In a way, we see three levels in Paul’s text. That which is dishonorable and fit to be hidden. After all, we don’t usually show off our kitchen sinks or dish pans. That which is common and every day, consider this to be like our work clothes. And that which is honorable in some way.

The Trap – Honoring that which is not

To be frank and honest I’ve struggled over how to explain the folly of honoring that which is dishonorable. Oh, there are plenty of examples. But here’s the problem I ran into. As soon as I thought of an example the specter of judgementalism soon followed. So let me put it this way. When we honor something that is really dishonorable, we look down instead of up. Do that long enough, and the whole world turns upside down. That which should be honored is seen as dishonorable, and that which should not be honored is lifted up. Even to the point of dishonoring God.

Benefits of dwelling on that which is Honorable

Understanding the trap helps us to also understand the benefit of dwelling on whatever is honorable. As we continue to look up, to honor that which is honorable, we begin to see God better. There’s an old adage among motorcycle folks, you’ll hit what you look at. Or in baseball, the fielder and batter are told to keep their eye on the ball. In Hebrews, we are taught to “fix our eyes on Jesus.” Where we look, what we honor, affects our trajectory. “I will lift up my eyes to the mountains; From where shall my help come? My help comes from the Lord, Who made heaven and earth.” (Psalm 121:1–2, NASB95)

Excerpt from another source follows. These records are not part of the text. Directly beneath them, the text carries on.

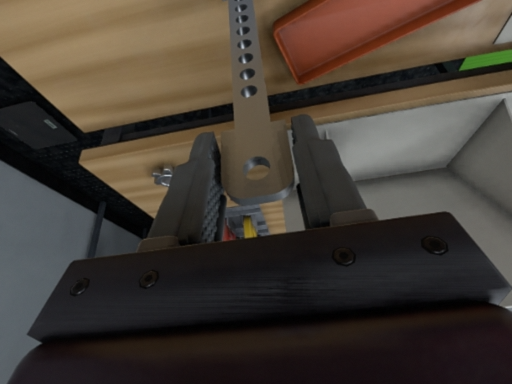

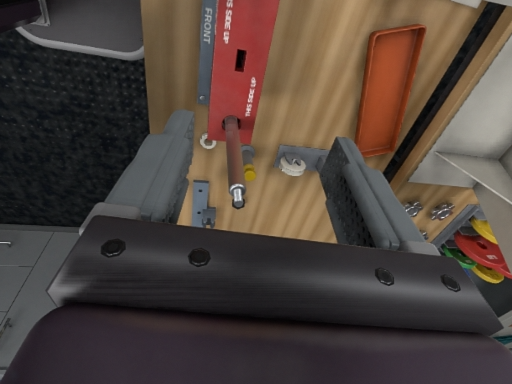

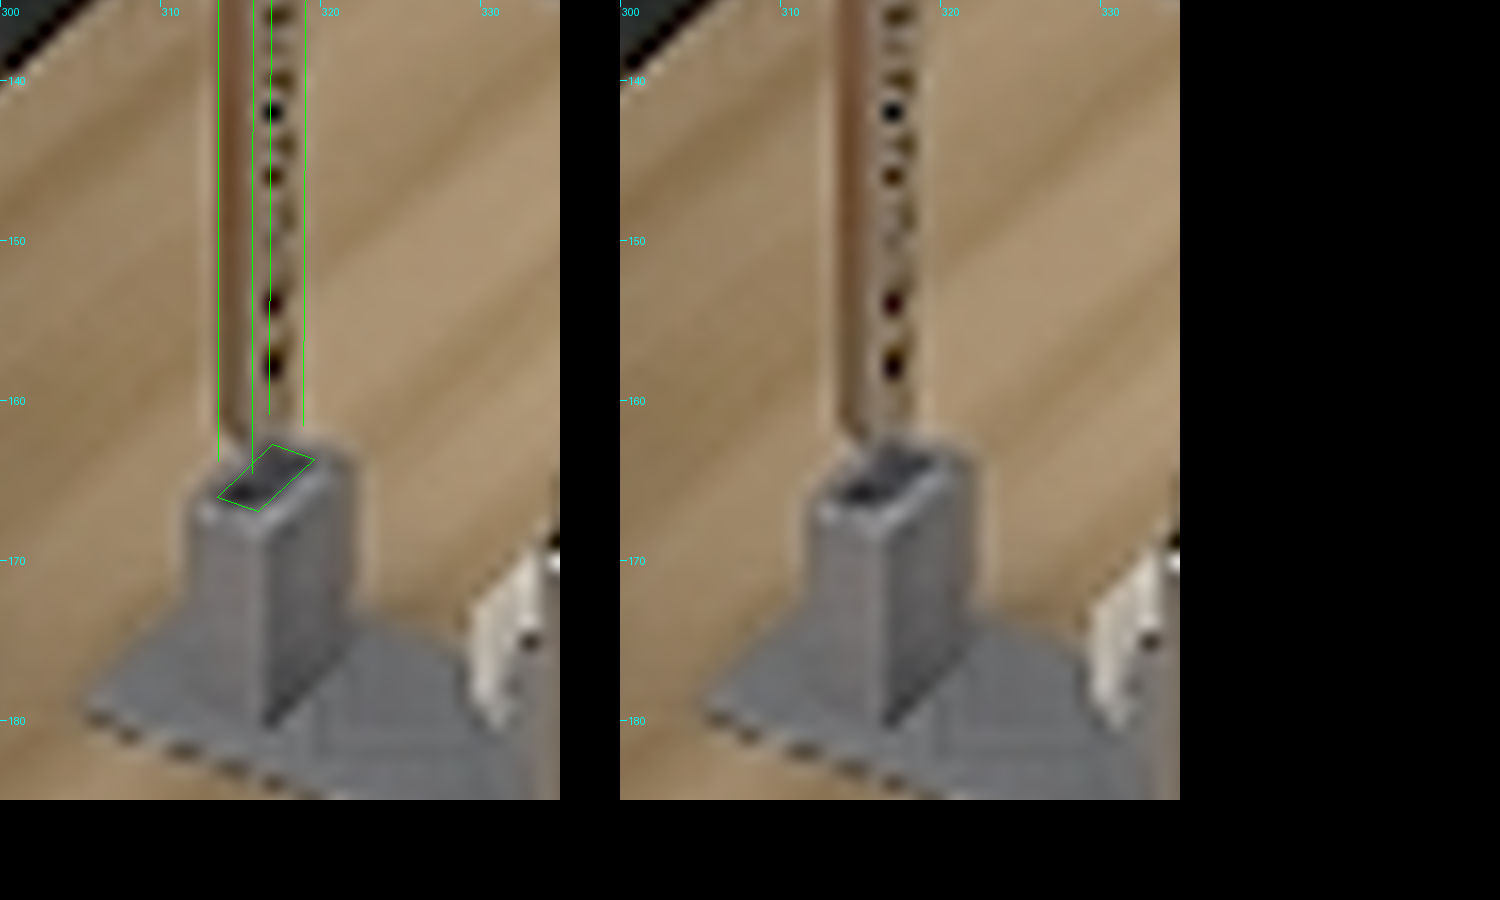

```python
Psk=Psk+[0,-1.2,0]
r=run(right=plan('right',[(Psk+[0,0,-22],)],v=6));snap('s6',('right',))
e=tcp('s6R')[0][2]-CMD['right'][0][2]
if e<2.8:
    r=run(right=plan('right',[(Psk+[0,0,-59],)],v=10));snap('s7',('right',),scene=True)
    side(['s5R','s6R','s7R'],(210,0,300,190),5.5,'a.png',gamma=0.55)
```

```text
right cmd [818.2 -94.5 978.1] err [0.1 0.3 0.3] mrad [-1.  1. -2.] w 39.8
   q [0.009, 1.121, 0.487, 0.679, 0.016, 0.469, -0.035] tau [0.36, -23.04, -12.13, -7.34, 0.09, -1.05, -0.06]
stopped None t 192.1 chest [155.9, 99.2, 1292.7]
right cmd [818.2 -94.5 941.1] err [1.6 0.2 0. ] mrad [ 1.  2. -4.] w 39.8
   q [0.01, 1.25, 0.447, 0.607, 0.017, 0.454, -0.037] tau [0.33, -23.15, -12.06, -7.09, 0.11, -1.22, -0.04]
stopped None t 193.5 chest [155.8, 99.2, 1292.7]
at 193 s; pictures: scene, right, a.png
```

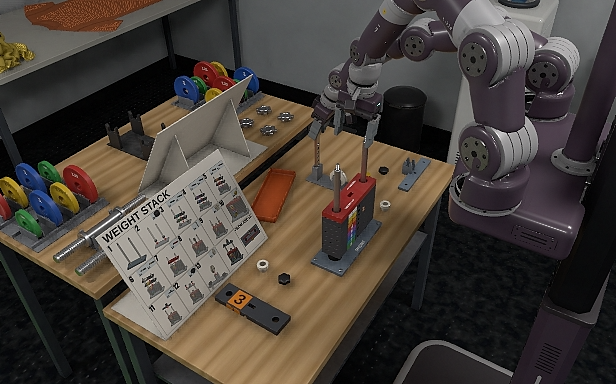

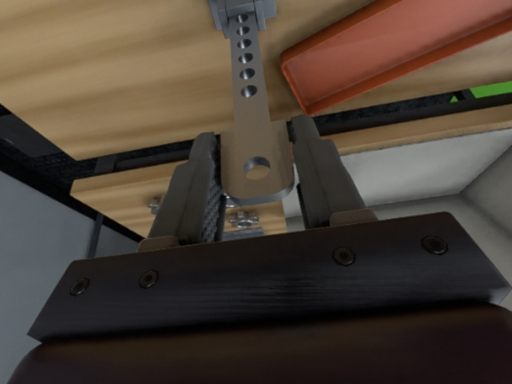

Paul taught, “Render to all what is due them: tax to whom tax is due; custom to whom custom; fear to whom fear; honor to whom honor.” (Romans 13:7, NASB95) Only God is wholly and completely honorable, everything and everyone else is a mixed bag of things dishonorable, common, and honorable. So often the bad in someone (or in ourselves) blinds us to that which deserves honor and recognition. The human tendency is the put down the other person to lift ourselves up. Just watch a political debate sometime. Ever see a candidate say to the other person on the stage, “Hey, that’s a great idea you have there”? Neither have I. But dwelling on whatever is honorable means that we do just that.

We have this ongoing conflict when it comes to paying due honor and respect. So how do we square the circle when someone is due honor but does dishonorable things? (Get your mind off of politics and consider the others in your life, like the neighbor down the street or that unpleasant co-worker.) I think the answer to understanding this is the Hierarchy of Honor – God, parents, rulers, spouse, children…others in our world. It’s how the three Hebrew men of fiery furnace fame could stand instead of worship as commanded. So often we focus on their brave act of disobedience but miss the respectful and honorable tone they struck with the king. They paid honor where honor was due, but they also recognized that a higher honor must also be kept.

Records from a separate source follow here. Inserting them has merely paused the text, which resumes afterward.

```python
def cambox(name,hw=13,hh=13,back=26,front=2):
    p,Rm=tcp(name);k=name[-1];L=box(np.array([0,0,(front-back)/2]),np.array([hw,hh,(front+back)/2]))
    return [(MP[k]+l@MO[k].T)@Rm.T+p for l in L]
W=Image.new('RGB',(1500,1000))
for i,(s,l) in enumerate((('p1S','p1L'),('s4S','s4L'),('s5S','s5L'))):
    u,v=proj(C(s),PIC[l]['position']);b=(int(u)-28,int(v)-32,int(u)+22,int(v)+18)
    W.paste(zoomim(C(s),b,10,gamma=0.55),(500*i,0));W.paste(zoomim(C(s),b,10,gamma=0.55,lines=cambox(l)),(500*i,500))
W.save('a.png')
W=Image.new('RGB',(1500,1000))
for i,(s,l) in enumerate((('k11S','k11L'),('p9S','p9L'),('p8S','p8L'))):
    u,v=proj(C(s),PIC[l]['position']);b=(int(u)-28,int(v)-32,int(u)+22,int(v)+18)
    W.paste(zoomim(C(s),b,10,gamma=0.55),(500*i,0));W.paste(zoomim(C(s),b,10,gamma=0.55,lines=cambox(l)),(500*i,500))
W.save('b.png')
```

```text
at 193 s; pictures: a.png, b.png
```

Let’s bring this down to everyday life. We may see every bump, wart, flaw, and failure of someone and discount everything they say or do. It’s never quite right, or we fear that their motives are impure. (There’s that specter of judgementalism again) But that is dwelling on what is dishonorable, what would happen if we began to see and dwell on the honorable that is in them? It’s the difference between always pointing out what is wrong with that person, that group, that church and pointing out that which is right with that person, that group, that church.

When we intentionally begin to give honor where it is due to our own outlook and demeanor changes. We begin to look up to God more often instead of looking down in judgment. It may never change the person in view, but it will change you.

  • Did you see the picture?  I see a face and perhaps some colors that weren’t there before.